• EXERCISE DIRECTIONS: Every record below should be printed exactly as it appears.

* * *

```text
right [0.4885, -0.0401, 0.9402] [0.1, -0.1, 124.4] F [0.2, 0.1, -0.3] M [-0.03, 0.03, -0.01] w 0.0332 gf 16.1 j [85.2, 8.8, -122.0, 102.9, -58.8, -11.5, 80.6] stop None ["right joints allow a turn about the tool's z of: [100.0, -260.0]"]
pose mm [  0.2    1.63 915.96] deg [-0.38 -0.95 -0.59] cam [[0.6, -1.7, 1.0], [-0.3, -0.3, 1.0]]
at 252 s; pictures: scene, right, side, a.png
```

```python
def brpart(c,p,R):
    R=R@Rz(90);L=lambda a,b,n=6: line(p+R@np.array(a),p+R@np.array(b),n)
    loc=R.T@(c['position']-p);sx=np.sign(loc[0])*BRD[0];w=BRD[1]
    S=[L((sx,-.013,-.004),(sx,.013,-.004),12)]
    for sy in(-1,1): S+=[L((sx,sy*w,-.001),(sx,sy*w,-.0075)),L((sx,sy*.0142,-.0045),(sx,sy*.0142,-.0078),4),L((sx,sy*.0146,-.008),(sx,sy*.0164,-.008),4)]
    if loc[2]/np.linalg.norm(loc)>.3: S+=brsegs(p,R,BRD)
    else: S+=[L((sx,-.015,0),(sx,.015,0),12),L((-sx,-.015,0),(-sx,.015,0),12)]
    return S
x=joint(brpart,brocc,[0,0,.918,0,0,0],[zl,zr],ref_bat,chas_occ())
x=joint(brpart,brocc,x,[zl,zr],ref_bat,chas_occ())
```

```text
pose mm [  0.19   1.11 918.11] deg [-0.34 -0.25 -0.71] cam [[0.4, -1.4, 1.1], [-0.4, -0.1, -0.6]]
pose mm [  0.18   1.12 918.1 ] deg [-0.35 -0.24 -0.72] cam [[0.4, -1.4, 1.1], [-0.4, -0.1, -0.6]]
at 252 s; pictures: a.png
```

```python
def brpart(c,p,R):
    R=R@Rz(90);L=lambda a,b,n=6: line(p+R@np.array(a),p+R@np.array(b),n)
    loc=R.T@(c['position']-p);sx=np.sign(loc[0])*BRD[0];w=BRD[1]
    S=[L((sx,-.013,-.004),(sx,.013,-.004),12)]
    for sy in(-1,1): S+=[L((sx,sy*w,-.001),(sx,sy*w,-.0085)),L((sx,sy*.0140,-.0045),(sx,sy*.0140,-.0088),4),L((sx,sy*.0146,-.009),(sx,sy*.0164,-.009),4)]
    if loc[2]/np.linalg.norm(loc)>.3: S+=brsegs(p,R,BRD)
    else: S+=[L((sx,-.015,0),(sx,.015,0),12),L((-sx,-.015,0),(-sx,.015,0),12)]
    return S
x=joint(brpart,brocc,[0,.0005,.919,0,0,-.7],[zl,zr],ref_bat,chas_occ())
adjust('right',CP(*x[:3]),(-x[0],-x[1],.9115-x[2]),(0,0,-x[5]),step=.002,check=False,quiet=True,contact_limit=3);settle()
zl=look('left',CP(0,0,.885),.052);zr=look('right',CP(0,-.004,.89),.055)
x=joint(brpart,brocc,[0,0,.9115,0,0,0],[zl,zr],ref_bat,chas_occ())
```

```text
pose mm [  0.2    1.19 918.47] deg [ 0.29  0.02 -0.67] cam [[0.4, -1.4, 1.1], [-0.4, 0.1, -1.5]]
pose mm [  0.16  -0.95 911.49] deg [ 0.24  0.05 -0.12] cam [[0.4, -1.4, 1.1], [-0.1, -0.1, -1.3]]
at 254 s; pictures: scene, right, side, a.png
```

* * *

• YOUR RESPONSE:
```text
right [0.4885, -0.0401, 0.9402] [0.1, -0.1, 124.4] F [0.2, 0.1, -0.3] M [-0.03, 0.03, -0.01] w 0.0332 gf 16.1 j [85.2, 8.8, -122.0, 102.9, -58.8, -11.5, 80.6] stop None ["right joints allow a turn about the tool's z of: [100.0, -260.0]"]
pose mm [  0.2    1.63 915.96] deg [-0.38 -0.95 -0.59] cam [[0.6, -1.7, 1.0], [-0.3, -0.3, 1.0]]
at 252 s; pictures: scene, right, side, a.png
```

```python
def brpart(c,p,R):
    R=R@Rz(90);L=lambda a,b,n=6: line(p+R@np.array(a),p+R@np.array(b),n)
    loc=R.T@(c['position']-p);sx=np.sign(loc[0])*BRD[0];w=BRD[1]
    S=[L((sx,-.013,-.004),(sx,.013,-.004),12)]
    for sy in(-1,1): S+=[L((sx,sy*w,-.001),(sx,sy*w,-.0075)),L((sx,sy*.0142,-.0045),(sx,sy*.0142,-.0078),4),L((sx,sy*.0146,-.008),(sx,sy*.0164,-.008),4)]
    if loc[2]/np.linalg.norm(loc)>.3: S+=brsegs(p,R,BRD)
    else: S+=[L((sx,-.015,0),(sx,.015,0),12),L((-sx,-.015,0),(-sx,.015,0),12)]
    return S
x=joint(brpart,brocc,[0,0,.918,0,0,0],[zl,zr],ref_bat,chas_occ())
x=joint(brpart,brocc,x,[zl,zr],ref_bat,chas_occ())
```

```text
pose mm [  0.19   1.11 918.11] deg [-0.34 -0.25 -0.71] cam [[0.4, -1.4, 1.1], [-0.4, -0.1, -0.6]]
pose mm [  0.18   1.12 918.1 ] deg [-0.35 -0.24 -0.72] cam [[0.4, -1.4, 1.1], [-0.4, -0.1, -0.6]]
at 252 s; pictures: a.png
```

```python
def brpart(c,p,R):
    R=R@Rz(90);L=lambda a,b,n=6: line(p+R@np.array(a),p+R@np.array(b),n)
    loc=R.T@(c['position']-p);sx=np.sign(loc[0])*BRD[0];w=BRD[1]
    S=[L((sx,-.013,-.004),(sx,.013,-.004),12)]
    for sy in(-1,1): S+=[L((sx,sy*w,-.001),(sx,sy*w,-.0085)),L((sx,sy*.0140,-.0045),(sx,sy*.0140,-.0088),4),L((sx,sy*.0146,-.009),(sx,sy*.0164,-.009),4)]
    if loc[2]/np.linalg.norm(loc)>.3: S+=brsegs(p,R,BRD)
    else: S+=[L((sx,-.015,0),(sx,.015,0),12),L((-sx,-.015,0),(-sx,.015,0),12)]
    return S
x=joint(brpart,brocc,[0,.0005,.919,0,0,-.7],[zl,zr],ref_bat,chas_occ())
adjust('right',CP(*x[:3]),(-x[0],-x[1],.9115-x[2]),(0,0,-x[5]),step=.002,check=False,quiet=True,contact_limit=3);settle()
zl=look('left',CP(0,0,.885),.052);zr=look('right',CP(0,-.004,.89),.055)
x=joint(brpart,brocc,[0,0,.9115,0,0,0],[zl,zr],ref_bat,chas_occ())
```

```text
pose mm [  0.2    1.19 918.47] deg [ 0.29  0.02 -0.67] cam [[0.4, -1.4, 1.1], [-0.4, 0.1, -1.5]]
pose mm [  0.16  -0.95 911.49] deg [ 0.24  0.05 -0.12] cam [[0.4, -1.4, 1.1], [-0.1, -0.1, -1.3]]
at 254 s; pictures: scene, right, side, a.png
```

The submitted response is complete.